In a startling revelation, the officer added that the electricity bill of a marriage hall in Srinagar, managed by the department, was recently cleared through donations collected from employees just to get the power supply restored. “Except for the salary component, the government has not released a single rupee of budgetary allocation,” he said.
The officer further pointed out that under the Jammu and Kashmir Evacuees’ Property Act, 2006, a fixed percentage of the revenue earned by the department is legally required to be spent on the upkeep and maintenance of custodian buildings. However, due to the absence of government authorization, even this statutory provision is not being implemented. “The law clearly mandates that maintenance must come from the department’s income, but we are not allowed to spend even that. We are suffocating under our own helplessness,” the officer lamented.
The irony is glaring. The Department of Estates continues to collect rent and house-rent allowance (HRA) from allottees of custodian accommodations, but the Custodian Department receives nothing from that stream for upkeep. “One government wing takes our rent, the other says it has no money to repair our flats. We are caught in between,” said another resident.
Inside the quarters, the conditions are deplorable. Electrical wiring is dangerously outdated, bathroom fittings rusted and broken, and the walls eaten up by moisture. Several small fires caused by short circuits have been reported in recent years. “We buy our own switches, bulbs, even water pipes,” a tenant said. “We can’t wait for a department that says it’s broke.”

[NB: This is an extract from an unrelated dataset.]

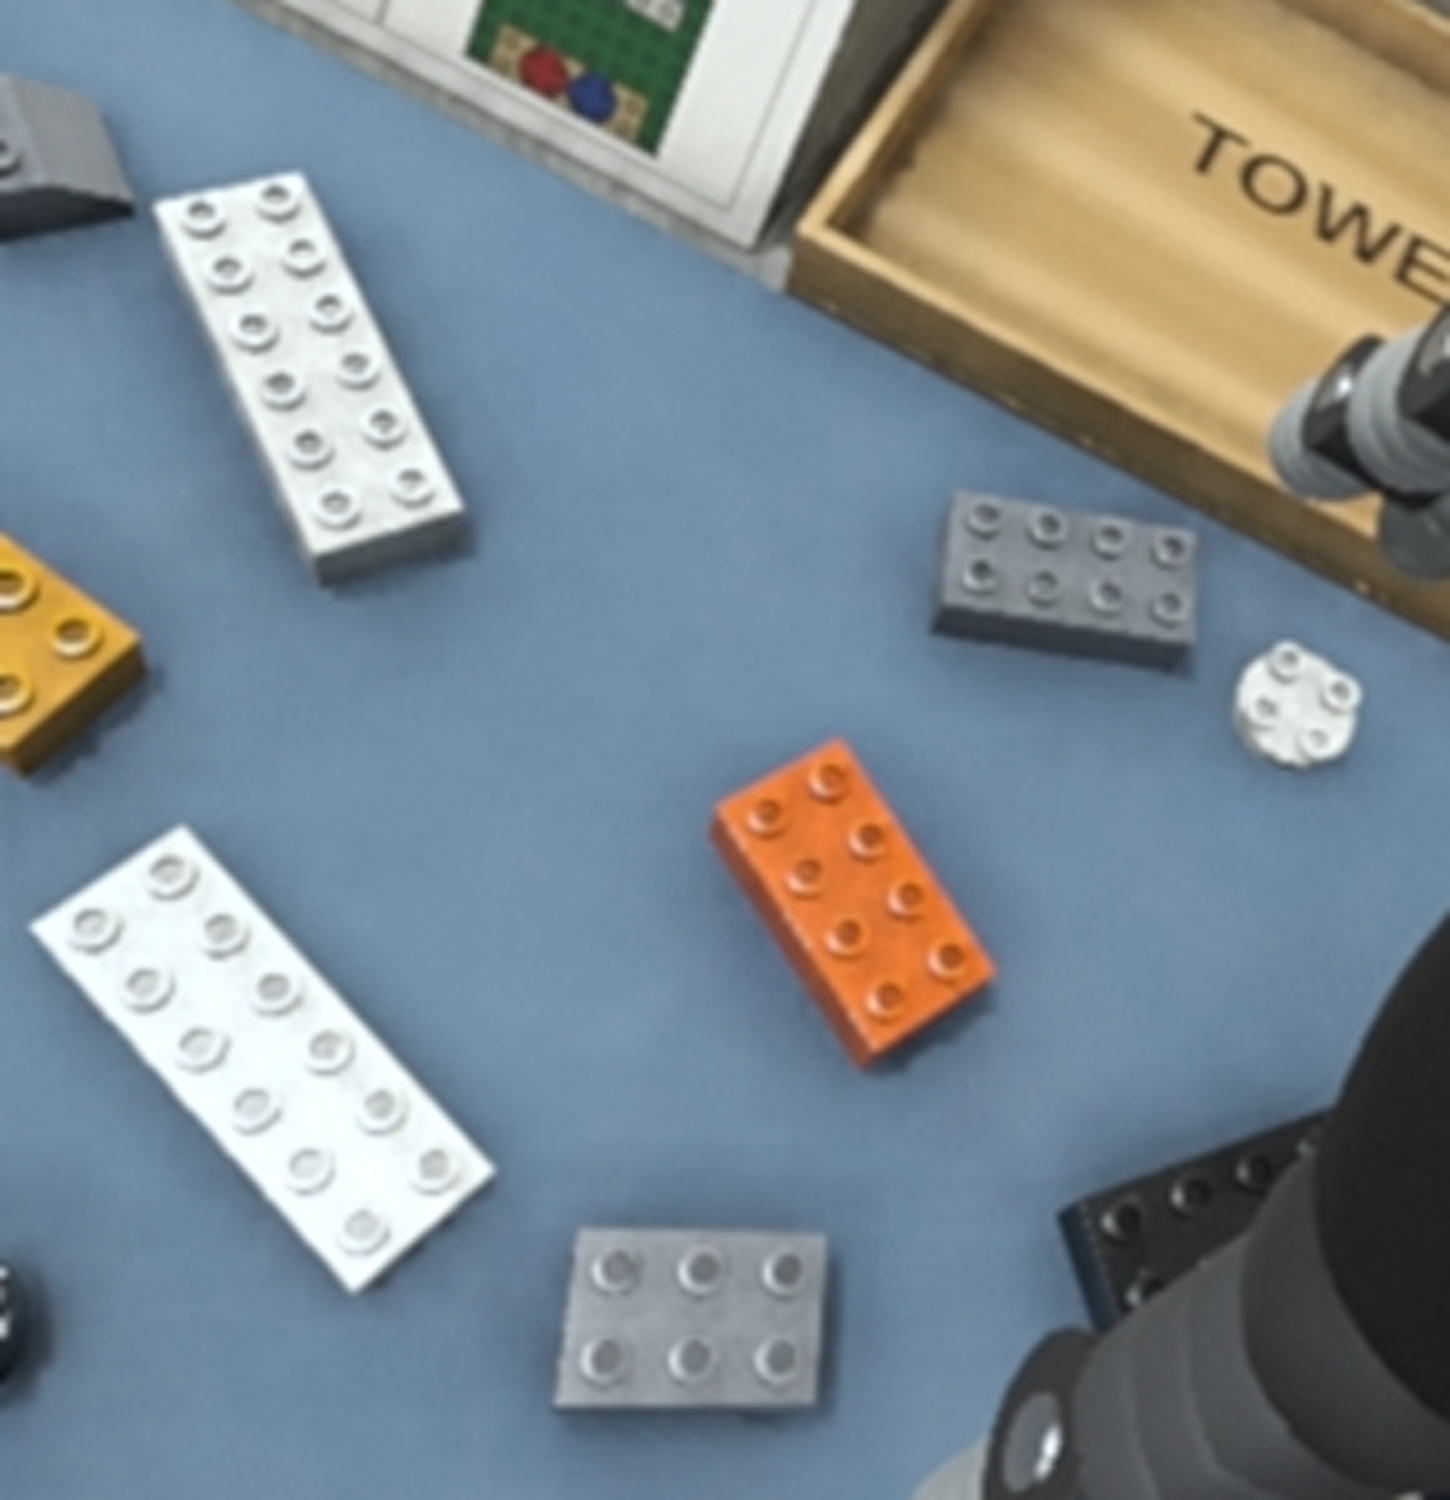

Even as the department struggles to pay for cleaning and maintenance, it remains entangled in major land-allotment scandals being probed by multiple agencies. In May 2024, the Anti-Corruption Bureau (ACB) registered an FIR against seven persons, including prominent figures, for illegal encroachment of evacuee land in Srinagar. Later, in October 2025, the ACB filed FIR No. 19/2025 at its Srinagar Police Station over the unlawful exchange of 5 kanals and 5 marlas of custodian land at Gupkar Road without required No Objection Certificates.

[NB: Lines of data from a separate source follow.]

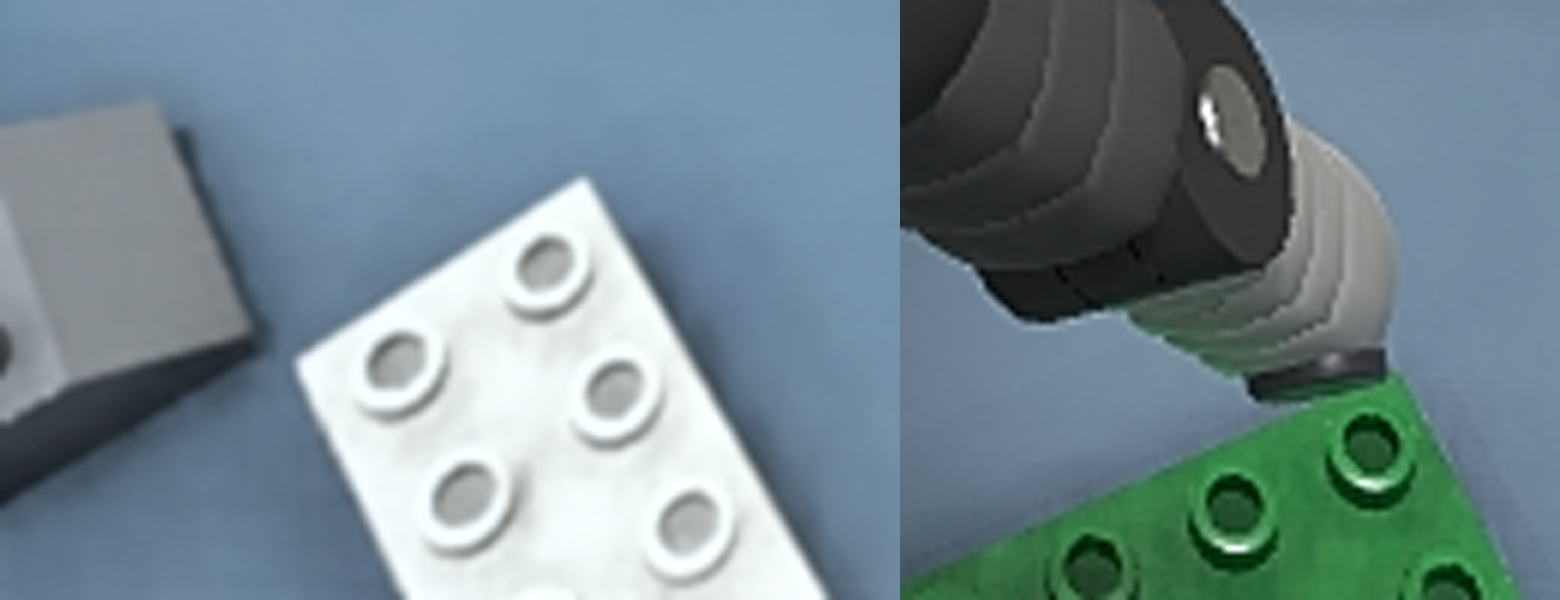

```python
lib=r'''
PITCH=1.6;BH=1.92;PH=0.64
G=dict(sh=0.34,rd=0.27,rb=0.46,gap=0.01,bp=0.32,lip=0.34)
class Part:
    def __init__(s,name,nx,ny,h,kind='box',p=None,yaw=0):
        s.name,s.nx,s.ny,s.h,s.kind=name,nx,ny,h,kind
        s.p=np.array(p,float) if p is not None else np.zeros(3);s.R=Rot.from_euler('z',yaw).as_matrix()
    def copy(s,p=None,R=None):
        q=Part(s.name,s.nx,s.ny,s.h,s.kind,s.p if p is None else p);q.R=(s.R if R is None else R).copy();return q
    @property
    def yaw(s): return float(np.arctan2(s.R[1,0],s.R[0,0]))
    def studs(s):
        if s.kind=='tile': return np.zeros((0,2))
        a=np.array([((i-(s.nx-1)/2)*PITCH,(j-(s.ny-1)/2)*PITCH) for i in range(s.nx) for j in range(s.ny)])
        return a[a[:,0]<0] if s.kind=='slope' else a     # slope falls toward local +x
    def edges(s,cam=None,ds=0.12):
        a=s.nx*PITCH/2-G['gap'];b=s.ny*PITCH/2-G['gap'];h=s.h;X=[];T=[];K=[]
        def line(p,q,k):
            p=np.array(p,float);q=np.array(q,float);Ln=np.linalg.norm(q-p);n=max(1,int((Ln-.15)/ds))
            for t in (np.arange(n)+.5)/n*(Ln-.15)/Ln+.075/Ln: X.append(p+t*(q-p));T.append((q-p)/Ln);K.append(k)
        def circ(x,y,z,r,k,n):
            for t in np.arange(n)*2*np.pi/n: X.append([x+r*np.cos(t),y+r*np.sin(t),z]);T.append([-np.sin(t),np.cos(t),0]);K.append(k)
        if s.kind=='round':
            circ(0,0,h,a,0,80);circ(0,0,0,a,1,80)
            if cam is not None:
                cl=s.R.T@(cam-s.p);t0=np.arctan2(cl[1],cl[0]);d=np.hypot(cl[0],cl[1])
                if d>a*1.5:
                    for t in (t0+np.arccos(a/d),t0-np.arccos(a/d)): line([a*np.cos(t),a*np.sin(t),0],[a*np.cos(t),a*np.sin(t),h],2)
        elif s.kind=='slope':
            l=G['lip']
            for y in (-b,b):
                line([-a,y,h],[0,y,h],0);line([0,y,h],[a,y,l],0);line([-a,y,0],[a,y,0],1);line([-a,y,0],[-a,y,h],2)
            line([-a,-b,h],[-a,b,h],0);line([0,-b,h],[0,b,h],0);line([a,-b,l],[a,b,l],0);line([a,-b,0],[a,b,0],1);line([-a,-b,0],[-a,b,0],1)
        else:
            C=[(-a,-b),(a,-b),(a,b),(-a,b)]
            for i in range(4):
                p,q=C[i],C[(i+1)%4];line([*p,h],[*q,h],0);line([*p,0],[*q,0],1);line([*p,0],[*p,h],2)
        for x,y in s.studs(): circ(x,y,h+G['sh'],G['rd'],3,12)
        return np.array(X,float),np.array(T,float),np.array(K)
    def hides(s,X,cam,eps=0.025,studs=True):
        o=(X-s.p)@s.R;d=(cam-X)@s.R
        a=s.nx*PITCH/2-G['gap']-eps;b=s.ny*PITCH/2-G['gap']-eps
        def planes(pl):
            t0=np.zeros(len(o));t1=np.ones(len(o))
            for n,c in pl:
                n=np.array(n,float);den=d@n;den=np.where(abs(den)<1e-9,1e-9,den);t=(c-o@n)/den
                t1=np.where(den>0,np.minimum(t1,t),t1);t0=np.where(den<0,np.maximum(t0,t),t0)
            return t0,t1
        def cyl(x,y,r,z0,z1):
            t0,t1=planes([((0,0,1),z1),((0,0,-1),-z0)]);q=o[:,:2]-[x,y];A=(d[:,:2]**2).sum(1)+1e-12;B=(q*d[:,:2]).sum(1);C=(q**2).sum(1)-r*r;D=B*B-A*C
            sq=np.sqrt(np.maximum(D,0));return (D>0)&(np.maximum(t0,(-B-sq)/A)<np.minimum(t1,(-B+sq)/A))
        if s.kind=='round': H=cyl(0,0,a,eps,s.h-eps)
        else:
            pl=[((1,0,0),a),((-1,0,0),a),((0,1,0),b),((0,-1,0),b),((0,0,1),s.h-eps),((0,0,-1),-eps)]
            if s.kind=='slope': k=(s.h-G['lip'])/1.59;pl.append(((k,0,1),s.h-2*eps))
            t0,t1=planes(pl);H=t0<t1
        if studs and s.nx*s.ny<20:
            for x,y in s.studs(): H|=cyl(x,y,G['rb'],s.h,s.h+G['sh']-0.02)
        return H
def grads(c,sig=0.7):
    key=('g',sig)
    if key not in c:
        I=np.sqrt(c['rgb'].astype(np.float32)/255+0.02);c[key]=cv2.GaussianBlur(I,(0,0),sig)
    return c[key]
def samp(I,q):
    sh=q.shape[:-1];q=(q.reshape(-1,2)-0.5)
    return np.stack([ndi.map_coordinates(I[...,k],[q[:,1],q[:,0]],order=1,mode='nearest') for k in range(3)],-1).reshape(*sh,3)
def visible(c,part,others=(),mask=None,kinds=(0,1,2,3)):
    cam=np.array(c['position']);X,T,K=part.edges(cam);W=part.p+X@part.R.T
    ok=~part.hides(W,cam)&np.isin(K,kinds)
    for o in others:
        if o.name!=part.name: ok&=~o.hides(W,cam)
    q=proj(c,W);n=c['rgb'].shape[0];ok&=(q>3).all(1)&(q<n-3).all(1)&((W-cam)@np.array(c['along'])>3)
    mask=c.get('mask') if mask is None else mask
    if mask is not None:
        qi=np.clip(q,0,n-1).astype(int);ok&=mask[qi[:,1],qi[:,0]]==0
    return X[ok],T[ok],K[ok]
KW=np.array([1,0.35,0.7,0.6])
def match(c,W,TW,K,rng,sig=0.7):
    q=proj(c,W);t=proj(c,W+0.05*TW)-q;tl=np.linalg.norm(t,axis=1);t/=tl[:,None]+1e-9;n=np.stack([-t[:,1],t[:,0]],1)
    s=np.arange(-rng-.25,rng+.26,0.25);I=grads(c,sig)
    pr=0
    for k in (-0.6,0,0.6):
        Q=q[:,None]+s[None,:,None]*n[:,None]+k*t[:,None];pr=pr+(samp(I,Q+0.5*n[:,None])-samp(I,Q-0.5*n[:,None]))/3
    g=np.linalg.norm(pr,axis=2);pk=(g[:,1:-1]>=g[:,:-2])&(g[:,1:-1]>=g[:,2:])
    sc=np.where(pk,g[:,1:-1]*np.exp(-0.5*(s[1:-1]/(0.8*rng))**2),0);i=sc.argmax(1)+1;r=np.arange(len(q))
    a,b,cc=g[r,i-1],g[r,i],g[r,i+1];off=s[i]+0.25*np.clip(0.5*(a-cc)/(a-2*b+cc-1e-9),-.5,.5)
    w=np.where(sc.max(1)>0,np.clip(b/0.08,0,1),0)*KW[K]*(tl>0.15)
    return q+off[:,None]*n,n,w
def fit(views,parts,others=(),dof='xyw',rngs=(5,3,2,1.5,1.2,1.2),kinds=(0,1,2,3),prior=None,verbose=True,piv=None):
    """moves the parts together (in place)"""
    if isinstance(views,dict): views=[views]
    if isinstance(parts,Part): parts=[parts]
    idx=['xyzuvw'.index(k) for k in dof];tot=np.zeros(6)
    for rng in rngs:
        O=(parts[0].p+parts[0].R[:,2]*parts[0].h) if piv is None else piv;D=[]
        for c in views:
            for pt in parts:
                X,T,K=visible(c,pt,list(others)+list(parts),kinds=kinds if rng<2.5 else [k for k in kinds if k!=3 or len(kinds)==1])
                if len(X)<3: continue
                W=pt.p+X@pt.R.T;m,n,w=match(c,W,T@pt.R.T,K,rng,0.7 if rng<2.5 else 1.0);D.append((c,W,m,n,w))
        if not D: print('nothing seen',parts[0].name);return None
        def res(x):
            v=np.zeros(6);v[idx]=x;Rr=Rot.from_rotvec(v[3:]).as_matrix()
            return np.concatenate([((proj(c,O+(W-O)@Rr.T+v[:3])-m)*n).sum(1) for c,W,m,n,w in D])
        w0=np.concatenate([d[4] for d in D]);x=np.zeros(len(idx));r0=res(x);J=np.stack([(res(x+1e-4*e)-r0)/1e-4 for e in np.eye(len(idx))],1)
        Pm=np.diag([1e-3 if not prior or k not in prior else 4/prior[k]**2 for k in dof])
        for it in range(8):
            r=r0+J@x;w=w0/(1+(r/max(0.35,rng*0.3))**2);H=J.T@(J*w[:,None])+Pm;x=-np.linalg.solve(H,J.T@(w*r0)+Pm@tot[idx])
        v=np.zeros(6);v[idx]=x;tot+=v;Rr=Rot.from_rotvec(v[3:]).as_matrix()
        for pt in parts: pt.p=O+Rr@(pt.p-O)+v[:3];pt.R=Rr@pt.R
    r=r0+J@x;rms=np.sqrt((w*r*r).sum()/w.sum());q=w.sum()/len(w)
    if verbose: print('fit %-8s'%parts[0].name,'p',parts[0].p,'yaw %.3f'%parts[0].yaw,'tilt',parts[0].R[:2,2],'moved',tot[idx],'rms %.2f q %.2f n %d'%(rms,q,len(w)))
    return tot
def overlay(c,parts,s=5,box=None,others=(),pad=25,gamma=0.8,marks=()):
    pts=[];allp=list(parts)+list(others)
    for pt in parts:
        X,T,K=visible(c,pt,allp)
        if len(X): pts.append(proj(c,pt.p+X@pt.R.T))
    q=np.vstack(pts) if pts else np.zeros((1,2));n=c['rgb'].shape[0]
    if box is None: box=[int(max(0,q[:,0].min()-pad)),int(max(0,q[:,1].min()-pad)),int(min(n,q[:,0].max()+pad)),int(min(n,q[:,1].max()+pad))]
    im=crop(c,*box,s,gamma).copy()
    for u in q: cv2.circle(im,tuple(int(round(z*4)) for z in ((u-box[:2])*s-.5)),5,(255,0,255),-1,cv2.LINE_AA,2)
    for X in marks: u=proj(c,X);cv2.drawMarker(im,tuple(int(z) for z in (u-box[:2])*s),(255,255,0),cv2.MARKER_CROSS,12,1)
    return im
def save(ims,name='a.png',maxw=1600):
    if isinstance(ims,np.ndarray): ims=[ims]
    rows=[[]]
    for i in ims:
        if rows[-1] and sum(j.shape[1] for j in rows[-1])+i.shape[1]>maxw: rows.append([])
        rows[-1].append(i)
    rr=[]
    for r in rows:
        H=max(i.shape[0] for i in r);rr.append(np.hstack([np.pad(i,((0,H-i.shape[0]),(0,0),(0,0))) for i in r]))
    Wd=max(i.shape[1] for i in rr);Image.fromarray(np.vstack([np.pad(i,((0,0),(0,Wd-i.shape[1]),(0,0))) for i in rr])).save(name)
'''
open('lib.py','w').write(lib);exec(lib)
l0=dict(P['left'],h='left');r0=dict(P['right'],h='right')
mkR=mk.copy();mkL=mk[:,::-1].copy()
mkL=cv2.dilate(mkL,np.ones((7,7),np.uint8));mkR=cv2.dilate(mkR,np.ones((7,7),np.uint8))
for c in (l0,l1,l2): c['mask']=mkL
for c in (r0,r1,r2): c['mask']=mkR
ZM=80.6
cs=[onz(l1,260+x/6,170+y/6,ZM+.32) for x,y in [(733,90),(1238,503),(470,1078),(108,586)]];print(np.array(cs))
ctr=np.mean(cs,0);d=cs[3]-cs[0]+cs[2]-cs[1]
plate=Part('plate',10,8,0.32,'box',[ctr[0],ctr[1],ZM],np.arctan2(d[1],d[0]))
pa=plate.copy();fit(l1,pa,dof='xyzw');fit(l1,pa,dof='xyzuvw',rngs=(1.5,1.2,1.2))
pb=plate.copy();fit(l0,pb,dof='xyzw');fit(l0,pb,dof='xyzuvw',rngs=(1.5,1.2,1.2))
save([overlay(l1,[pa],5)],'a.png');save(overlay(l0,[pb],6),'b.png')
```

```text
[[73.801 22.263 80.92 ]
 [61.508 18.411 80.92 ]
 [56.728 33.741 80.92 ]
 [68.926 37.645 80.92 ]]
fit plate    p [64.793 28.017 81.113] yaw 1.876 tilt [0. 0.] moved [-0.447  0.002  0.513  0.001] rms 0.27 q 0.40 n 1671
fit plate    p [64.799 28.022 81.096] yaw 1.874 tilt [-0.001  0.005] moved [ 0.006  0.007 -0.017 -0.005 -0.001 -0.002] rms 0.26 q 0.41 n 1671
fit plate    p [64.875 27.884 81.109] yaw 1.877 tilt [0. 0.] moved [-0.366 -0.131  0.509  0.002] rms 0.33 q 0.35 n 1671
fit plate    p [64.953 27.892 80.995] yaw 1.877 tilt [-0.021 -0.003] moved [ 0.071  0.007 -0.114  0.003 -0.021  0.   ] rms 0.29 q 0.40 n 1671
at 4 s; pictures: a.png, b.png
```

In August 2025, the Enforcement Directorate (ED) raided multiple locations in Jammu and Udhampur, seizing incriminating documents linked to the illegal occupation of more than 500 kanals of custodian land. The case exposed a deep nexus of officials and intermediaries allegedly manipulating records to transfer evacuee property into private hands.
These ongoing investigations underscore the tragic irony: while crores’ worth of custodian land have been misused or encroached upon, the department’s own tenants live amid sewage, leaking walls, and contaminated water. “We don’t blame the present custodian; he has inherited a wrecked system,” said one Rawalpora resident. “But our misery is real — no water, no repairs, no sanitation.”

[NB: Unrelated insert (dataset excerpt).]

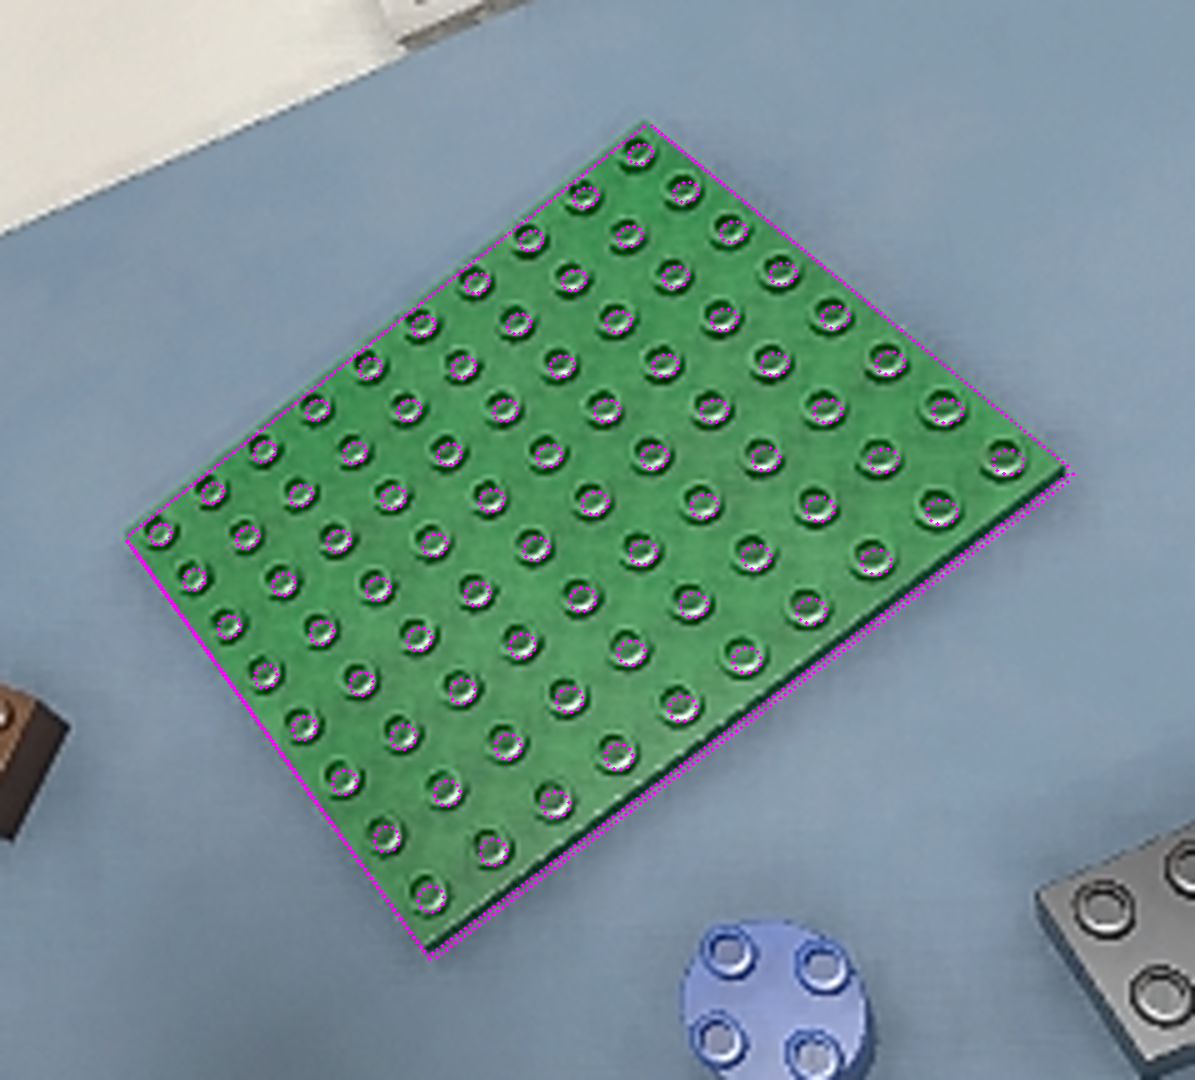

Across Rawalpora, Rajbagh, and Jawahar Nagar, custodian quarters echo the same cry. Buildings crumble, water tanks fester, and sewage floods homes. Even the department’s employees — unpaid, overworked, and stripped of resources — have lost faith. “How can we serve the public when we can’t even buy paper for our offices?” the senior officer asked.
For the families who still live in these quarters, the demand is simple — clean water, working lights, and a sense of dignity. “We pay rent, we serve the government, but we live like refugees in our own homes,” a tenant said quietly. “Is that the legacy the Custodian Department wants to preserve?”